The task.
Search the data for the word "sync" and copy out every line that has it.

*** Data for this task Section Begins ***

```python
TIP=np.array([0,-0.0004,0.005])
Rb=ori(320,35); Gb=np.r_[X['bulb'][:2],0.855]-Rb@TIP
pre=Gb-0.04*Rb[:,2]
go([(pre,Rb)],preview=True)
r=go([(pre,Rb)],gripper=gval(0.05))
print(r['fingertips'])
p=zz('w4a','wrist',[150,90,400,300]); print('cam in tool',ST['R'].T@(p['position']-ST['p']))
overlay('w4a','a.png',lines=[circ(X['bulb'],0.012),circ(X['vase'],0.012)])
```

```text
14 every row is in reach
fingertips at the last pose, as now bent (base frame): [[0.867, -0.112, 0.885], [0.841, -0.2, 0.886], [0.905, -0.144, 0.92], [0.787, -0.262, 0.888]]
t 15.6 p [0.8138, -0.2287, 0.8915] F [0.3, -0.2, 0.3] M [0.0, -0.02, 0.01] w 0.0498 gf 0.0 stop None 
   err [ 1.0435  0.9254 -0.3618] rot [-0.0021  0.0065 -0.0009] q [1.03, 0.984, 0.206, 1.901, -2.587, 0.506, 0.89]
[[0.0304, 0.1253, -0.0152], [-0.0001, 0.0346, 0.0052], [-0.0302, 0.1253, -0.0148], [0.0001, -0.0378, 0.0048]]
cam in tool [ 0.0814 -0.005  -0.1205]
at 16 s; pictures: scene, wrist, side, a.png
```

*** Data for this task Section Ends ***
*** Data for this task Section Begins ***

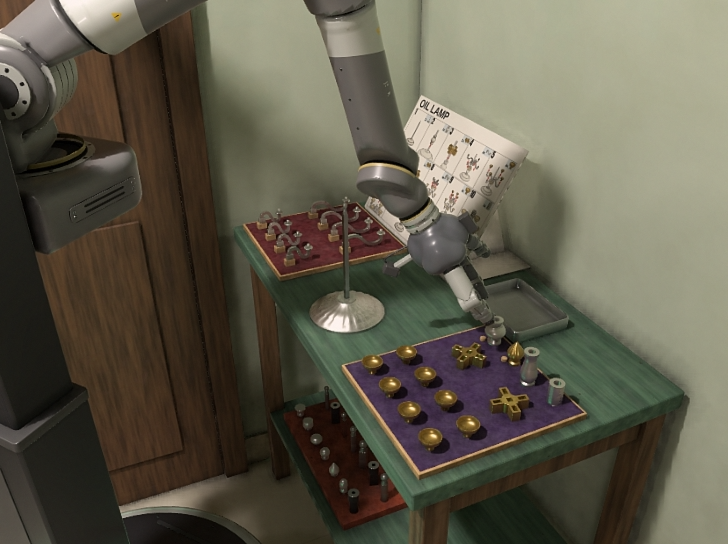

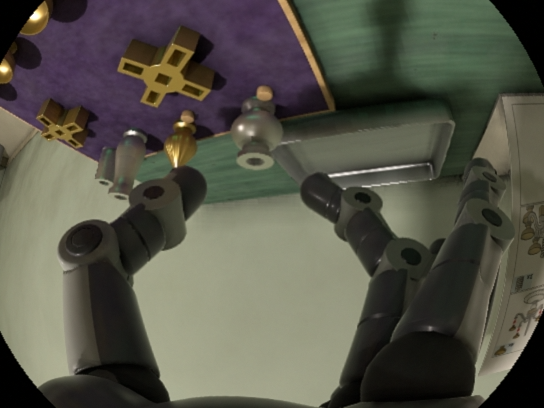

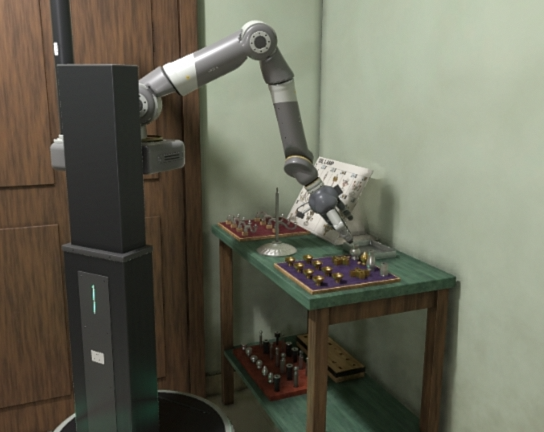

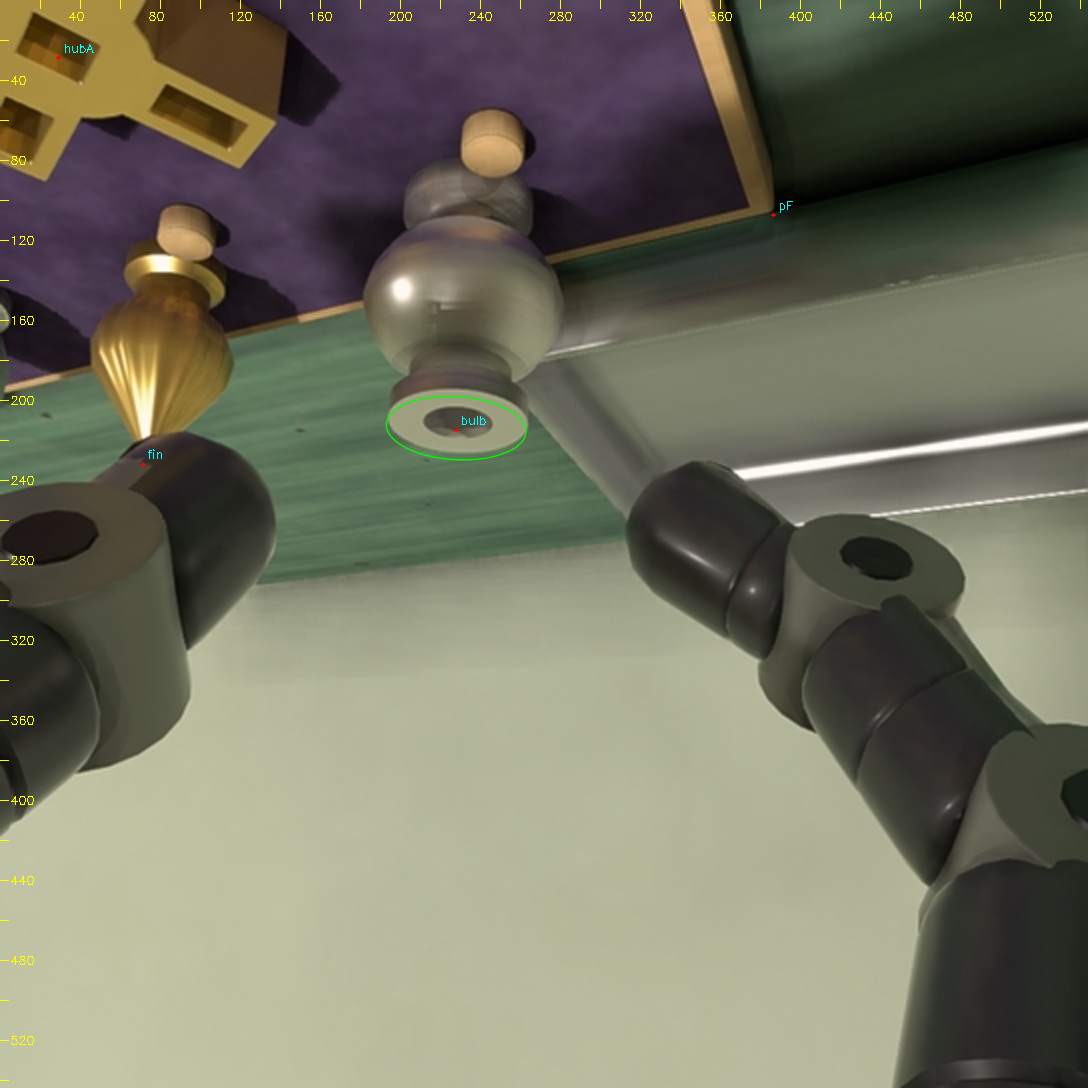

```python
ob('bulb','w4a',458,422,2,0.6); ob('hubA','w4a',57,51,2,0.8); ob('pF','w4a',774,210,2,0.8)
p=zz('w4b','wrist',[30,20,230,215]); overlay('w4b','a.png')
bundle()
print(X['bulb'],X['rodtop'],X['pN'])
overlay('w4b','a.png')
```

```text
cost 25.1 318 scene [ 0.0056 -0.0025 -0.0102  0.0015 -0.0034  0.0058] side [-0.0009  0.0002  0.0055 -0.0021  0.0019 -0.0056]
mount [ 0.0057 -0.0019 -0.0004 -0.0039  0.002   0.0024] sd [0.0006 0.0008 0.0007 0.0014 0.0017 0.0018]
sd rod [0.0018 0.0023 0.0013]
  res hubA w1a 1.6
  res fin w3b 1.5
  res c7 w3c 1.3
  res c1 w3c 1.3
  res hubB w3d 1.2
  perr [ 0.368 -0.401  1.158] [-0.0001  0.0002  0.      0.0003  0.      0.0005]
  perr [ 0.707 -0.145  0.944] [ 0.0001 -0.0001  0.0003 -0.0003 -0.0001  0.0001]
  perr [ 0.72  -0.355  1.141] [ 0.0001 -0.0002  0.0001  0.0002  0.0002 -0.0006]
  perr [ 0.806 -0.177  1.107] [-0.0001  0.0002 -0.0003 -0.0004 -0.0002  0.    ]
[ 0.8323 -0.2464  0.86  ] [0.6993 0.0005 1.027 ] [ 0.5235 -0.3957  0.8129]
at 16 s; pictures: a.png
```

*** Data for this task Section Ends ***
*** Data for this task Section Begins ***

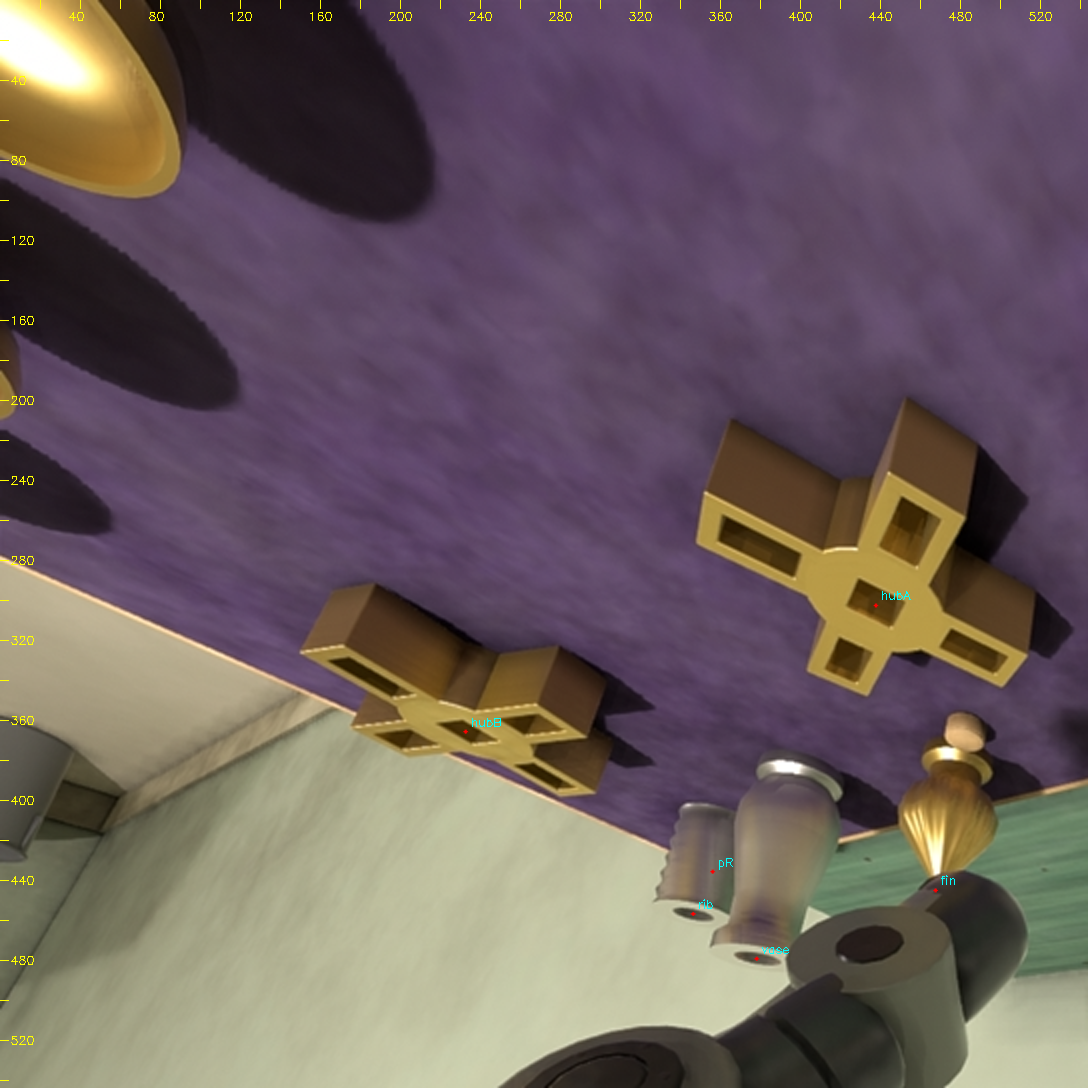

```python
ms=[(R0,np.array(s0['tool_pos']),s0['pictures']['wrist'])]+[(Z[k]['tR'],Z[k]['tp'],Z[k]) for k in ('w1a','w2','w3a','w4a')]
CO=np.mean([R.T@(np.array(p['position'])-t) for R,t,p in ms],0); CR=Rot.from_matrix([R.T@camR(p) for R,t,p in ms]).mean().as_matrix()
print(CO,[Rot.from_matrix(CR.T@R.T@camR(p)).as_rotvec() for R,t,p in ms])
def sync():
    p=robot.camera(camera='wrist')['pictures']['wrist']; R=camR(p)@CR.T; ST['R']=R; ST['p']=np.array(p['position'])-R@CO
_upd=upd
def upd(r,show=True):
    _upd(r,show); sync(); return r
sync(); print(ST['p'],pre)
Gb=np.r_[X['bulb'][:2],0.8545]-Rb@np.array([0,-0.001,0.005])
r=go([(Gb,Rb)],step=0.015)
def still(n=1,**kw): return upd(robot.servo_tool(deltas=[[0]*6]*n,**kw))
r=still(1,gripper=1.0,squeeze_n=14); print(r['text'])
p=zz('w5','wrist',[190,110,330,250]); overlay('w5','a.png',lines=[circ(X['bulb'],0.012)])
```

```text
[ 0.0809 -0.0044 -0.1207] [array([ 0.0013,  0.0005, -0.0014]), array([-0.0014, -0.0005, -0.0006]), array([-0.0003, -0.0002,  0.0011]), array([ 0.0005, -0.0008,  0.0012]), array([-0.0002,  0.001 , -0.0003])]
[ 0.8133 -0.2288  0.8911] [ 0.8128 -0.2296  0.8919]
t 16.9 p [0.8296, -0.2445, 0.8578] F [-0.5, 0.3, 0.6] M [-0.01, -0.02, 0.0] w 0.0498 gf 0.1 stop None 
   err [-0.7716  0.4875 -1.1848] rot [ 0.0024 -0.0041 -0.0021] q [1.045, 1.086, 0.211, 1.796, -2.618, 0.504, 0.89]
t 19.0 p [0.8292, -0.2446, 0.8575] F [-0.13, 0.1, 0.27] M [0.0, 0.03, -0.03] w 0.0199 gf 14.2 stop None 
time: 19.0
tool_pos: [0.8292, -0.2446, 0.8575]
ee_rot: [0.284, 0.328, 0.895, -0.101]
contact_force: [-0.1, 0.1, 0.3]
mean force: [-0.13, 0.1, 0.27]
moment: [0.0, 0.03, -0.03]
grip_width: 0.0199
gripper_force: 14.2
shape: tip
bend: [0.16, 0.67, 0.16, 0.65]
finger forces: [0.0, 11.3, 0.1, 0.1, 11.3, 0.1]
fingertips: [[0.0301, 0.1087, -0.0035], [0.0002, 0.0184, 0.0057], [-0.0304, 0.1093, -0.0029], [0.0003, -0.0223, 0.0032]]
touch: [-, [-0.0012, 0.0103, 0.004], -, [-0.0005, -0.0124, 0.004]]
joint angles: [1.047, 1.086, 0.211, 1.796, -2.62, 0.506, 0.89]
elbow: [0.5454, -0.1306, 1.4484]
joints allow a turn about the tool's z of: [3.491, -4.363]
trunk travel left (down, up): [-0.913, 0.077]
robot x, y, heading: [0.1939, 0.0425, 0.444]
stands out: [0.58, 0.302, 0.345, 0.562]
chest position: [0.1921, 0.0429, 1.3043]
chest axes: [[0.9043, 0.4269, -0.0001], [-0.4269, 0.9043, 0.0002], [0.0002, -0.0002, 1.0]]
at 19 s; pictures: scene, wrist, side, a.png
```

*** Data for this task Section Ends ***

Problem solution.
def sync():
    _upd(r,show); sync(); return r
sync(); print(ST['p'],pre)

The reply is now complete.